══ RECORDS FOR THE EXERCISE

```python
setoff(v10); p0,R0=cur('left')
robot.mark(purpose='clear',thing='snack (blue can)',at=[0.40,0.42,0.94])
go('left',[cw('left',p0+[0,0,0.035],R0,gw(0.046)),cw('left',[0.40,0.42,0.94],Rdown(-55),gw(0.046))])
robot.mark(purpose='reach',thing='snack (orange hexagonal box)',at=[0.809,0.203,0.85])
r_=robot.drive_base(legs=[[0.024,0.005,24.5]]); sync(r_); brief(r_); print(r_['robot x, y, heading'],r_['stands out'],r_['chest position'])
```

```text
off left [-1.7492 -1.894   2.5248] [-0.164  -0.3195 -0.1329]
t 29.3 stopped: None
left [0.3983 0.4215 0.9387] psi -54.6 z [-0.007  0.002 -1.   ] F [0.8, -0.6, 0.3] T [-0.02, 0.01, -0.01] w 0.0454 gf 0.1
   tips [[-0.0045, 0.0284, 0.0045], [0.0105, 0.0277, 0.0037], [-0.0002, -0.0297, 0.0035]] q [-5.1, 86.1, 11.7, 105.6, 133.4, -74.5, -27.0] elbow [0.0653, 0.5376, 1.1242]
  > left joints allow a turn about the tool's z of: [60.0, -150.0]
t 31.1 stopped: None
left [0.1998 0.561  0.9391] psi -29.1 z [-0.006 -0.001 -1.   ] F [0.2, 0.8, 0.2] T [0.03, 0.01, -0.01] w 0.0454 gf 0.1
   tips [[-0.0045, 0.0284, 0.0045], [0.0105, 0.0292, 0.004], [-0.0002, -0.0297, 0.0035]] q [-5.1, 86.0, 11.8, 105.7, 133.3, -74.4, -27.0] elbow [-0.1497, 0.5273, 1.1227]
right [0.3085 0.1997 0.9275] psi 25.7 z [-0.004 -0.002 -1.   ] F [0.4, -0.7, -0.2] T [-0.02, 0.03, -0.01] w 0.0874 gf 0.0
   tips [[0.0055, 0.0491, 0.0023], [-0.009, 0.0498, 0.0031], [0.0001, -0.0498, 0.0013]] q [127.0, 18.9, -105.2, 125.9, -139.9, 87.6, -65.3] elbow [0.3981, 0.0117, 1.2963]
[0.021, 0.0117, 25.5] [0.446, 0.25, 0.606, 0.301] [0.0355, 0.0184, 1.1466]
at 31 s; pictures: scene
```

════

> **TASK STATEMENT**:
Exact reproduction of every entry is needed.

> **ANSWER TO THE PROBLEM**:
```python
setoff(v10); p0,R0=cur('left')
robot.mark(purpose='clear',thing='snack (blue can)',at=[0.40,0.42,0.94])
go('left',[cw('left',p0+[0,0,0.035],R0,gw(0.046)),cw('left',[0.40,0.42,0.94],Rdown(-55),gw(0.046))])
robot.mark(purpose='reach',thing='snack (orange hexagonal box)',at=[0.809,0.203,0.85])
r_=robot.drive_base(legs=[[0.024,0.005,24.5]]); sync(r_); brief(r_); print(r_['robot x, y, heading'],r_['stands out'],r_['chest position'])
```

```text
off left [-1.7492 -1.894   2.5248] [-0.164  -0.3195 -0.1329]
t 29.3 stopped: None
left [0.3983 0.4215 0.9387] psi -54.6 z [-0.007  0.002 -1.   ] F [0.8, -0.6, 0.3] T [-0.02, 0.01, -0.01] w 0.0454 gf 0.1
   tips [[-0.0045, 0.0284, 0.0045], [0.0105, 0.0277, 0.0037], [-0.0002, -0.0297, 0.0035]] q [-5.1, 86.1, 11.7, 105.6, 133.4, -74.5, -27.0] elbow [0.0653, 0.5376, 1.1242]
  > left joints allow a turn about the tool's z of: [60.0, -150.0]
t 31.1 stopped: None
left [0.1998 0.561  0.9391] psi -29.1 z [-0.006 -0.001 -1.   ] F [0.2, 0.8, 0.2] T [0.03, 0.01, -0.01] w 0.0454 gf 0.1
   tips [[-0.0045, 0.0284, 0.0045], [0.0105, 0.0292, 0.004], [-0.0002, -0.0297, 0.0035]] q [-5.1, 86.0, 11.8, 105.7, 133.3, -74.4, -27.0] elbow [-0.1497, 0.5273, 1.1227]
right [0.3085 0.1997 0.9275] psi 25.7 z [-0.004 -0.002 -1.   ] F [0.4, -0.7, -0.2] T [-0.02, 0.03, -0.01] w 0.0874 gf 0.0
   tips [[0.0055, 0.0491, 0.0023], [-0.009, 0.0498, 0.0031], [0.0001, -0.0498, 0.0013]] q [127.0, 18.9, -105.2, 125.9, -139.9, 87.6, -65.3] elbow [0.3981, 0.0117, 1.2963]
[0.021, 0.0117, 25.5] [0.446, 0.25, 0.606, 0.301] [0.0355, 0.0184, 1.1466]
at 31 s; pictures: scene
```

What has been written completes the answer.